Consider what it would be like to live in Iran, where the government executes people for victimless crimes. Here’s part of a report from AFP.
Iranian courts on Sunday sentenced two people to death for running porn sites, prosecutor general Abbas Jafari Dolatabadi said, quoted on the Islamic republic’s official IRNA news agency. …Last December, Canada expressed concern over the reported death sentence handed down to an Iranian-born Canadian resident for allegedly designing an adult website. …Malekpour was detained in Iran after returning in 2008 to visit his ailing father. He was sentenced to death in December. The Netherlands froze contacts with Tehran after Saturday’s hanging of an Iranian-Dutch woman for drug smuggling, having initially been arrested for taking part in anti-government protests.
Iran also executes gay people, so the thugs running the government get bent out of shape about all sorts of private, consensual acts.
And let’s not forget that these nutjobs apparently are on the verge of getting nuclear weapons.
I rarely comment on foreign policy, and I don’t pretend to know what, if anything, should be done about Iran.
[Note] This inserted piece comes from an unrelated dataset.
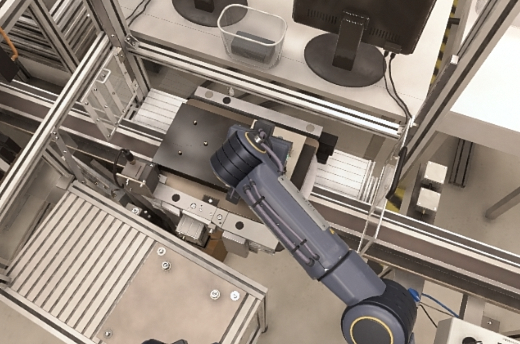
My libertarian instincts tell me that any Western intervention would backfire. That being said, the world might be a safer place if Iran’s nuclear weapons program was disabled by an Israeli strike.
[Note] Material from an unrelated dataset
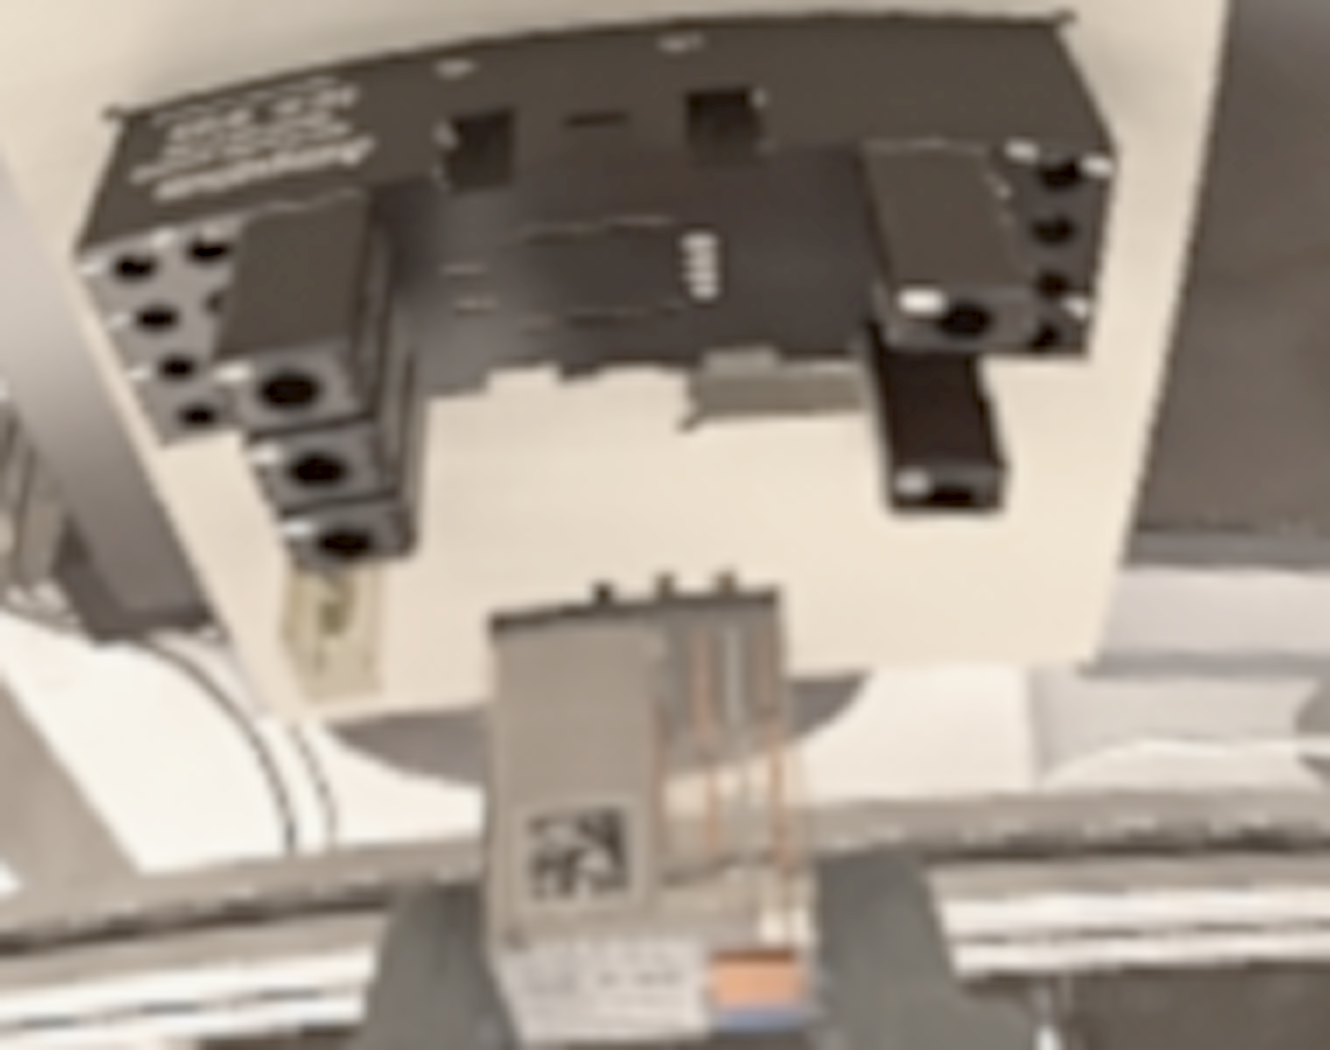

The best outcome, at least to my untrained eye, would be a domestic revolution. Some people fear this means instability, but Anne Applebaum persuasively argues in today’s Washington post that the uncertainty of change is better than the certainty of oppression. She’s commenting on Egypt’s turmoil, but I think her message has wide application. As such, one can only hope that the Iranian people rise up and overthrow the current regime. At which point, maybe gay Persians should be allowed to decide an appropriate punishment for the ousted tyrants.
[…] Pathetic. Particularly since the Italians bent over backwards for a truly heinous regime. […]
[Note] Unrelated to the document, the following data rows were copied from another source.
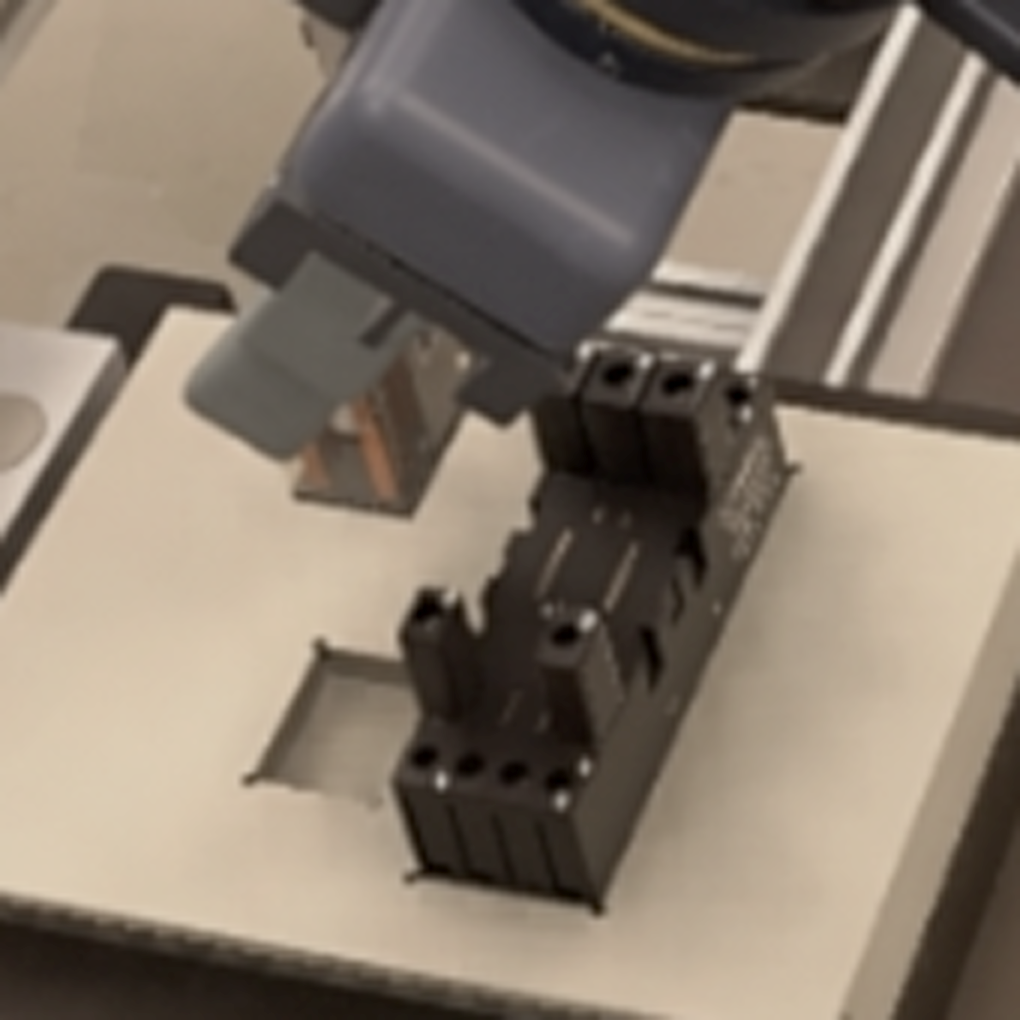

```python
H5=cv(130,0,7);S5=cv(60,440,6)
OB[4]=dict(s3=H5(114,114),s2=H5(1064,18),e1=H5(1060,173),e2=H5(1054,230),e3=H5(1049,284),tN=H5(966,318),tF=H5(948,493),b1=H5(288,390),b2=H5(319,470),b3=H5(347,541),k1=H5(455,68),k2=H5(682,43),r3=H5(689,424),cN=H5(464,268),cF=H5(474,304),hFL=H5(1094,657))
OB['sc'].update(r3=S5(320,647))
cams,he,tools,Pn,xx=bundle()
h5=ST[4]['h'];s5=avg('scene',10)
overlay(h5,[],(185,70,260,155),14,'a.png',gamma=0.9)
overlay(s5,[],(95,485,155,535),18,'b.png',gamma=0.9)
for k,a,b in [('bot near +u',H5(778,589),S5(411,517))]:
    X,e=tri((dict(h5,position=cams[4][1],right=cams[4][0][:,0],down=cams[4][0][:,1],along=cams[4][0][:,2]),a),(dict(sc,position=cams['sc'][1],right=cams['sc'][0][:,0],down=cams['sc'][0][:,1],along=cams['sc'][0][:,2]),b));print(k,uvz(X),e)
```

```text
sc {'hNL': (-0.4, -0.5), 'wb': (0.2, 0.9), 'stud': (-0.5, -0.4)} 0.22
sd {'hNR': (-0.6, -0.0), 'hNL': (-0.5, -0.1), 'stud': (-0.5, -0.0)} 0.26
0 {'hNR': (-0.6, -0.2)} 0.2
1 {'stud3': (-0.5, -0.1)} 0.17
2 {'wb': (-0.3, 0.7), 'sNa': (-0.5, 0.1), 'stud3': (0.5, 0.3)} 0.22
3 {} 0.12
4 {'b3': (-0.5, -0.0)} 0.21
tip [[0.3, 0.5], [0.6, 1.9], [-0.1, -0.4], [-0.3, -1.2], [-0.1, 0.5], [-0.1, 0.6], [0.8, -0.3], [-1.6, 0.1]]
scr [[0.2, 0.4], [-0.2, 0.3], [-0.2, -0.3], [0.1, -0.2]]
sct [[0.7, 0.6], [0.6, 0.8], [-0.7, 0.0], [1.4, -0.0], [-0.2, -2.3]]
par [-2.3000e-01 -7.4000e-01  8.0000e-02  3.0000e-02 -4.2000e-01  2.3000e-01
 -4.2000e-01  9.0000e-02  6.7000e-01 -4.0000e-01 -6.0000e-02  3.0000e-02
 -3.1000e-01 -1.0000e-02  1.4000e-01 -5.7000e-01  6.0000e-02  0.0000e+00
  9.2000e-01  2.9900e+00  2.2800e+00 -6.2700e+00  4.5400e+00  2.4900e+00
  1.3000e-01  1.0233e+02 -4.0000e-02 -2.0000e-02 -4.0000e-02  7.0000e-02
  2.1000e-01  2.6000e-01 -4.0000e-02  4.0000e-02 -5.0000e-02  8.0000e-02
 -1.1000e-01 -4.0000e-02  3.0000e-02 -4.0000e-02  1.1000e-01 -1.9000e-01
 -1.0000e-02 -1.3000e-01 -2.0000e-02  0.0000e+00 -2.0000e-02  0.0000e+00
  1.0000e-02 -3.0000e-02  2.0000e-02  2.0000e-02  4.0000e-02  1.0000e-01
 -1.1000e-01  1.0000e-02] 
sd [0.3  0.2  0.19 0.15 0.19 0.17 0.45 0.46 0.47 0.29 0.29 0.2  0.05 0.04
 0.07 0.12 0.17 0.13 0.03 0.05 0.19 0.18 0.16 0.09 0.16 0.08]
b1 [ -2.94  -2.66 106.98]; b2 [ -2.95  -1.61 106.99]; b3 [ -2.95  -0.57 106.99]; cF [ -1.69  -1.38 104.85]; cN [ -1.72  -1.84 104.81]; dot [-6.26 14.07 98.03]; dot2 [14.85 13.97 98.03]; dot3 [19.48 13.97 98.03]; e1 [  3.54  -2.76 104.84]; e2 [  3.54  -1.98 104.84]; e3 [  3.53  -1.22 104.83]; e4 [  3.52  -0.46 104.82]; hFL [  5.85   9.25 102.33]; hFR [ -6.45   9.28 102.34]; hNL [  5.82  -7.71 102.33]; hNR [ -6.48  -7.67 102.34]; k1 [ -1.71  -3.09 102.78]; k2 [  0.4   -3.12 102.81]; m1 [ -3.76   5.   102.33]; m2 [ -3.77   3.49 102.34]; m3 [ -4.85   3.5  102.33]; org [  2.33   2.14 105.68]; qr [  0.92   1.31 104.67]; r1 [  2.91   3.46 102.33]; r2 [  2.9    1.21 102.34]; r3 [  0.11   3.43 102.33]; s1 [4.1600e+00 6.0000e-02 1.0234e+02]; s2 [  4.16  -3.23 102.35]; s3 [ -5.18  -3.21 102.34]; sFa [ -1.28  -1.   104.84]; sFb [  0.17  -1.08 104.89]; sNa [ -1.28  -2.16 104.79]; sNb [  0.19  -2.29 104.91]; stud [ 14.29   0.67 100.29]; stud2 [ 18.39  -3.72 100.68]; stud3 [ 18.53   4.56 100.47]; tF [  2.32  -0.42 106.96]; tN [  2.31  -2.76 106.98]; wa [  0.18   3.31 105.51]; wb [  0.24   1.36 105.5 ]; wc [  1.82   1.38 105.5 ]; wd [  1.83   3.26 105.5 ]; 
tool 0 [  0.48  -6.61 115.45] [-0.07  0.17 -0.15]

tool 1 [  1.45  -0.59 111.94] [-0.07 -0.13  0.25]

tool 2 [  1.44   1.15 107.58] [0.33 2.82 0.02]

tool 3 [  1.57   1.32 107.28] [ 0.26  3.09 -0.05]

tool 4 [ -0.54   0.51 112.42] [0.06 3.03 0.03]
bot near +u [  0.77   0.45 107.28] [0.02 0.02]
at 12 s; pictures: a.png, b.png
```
[…] Pathetic. Particularly since the Italians bent over backwards for a truly heinous regime. […]
[…] care whether people approve of gays or pot smoking, but I do want to be part of a society that (unlike Iran!) doesn’t persecute or harass people for behaviors or beliefs that don’t harm […]
[…] care whether people approve of gays or pot smoking, but I do want to be part of a society that (unlike Iran!) doesn’t persecute or harass people for behaviors or beliefs that don’t harm […]
[…] care whether people approve of gays or pot smoking, but I do want to be part of a society that (unlike Iran!) doesn’t persecute or harass people for behaviors or beliefs that don’t harm […]
[…] are still on the books in some places, though thankfully they’re no longer enforced (though the thugs in Iran and similar places obviously haven’t taken this step in societal […]
[…] still on the books in some places, though thankfully they’re no longer enforced (though the thugs in Iran and similar places obviously haven’t taken this step in societal […]
at least shortsighted on international politics, of course you may have some voters with double nationality us-is
Greetings;
Do you not find it to be rather ironic that when a corporately controlled democracy receives a wink and a nod from the corporately controlled UN to evade a free society in order to incorporate a countries resources it’s
called a Liberator, yet, when the peoples of the evaded country sets out to form a resistance in order to protect
its countries resources, it is deemed a terrorist organization by the corporately owned medias?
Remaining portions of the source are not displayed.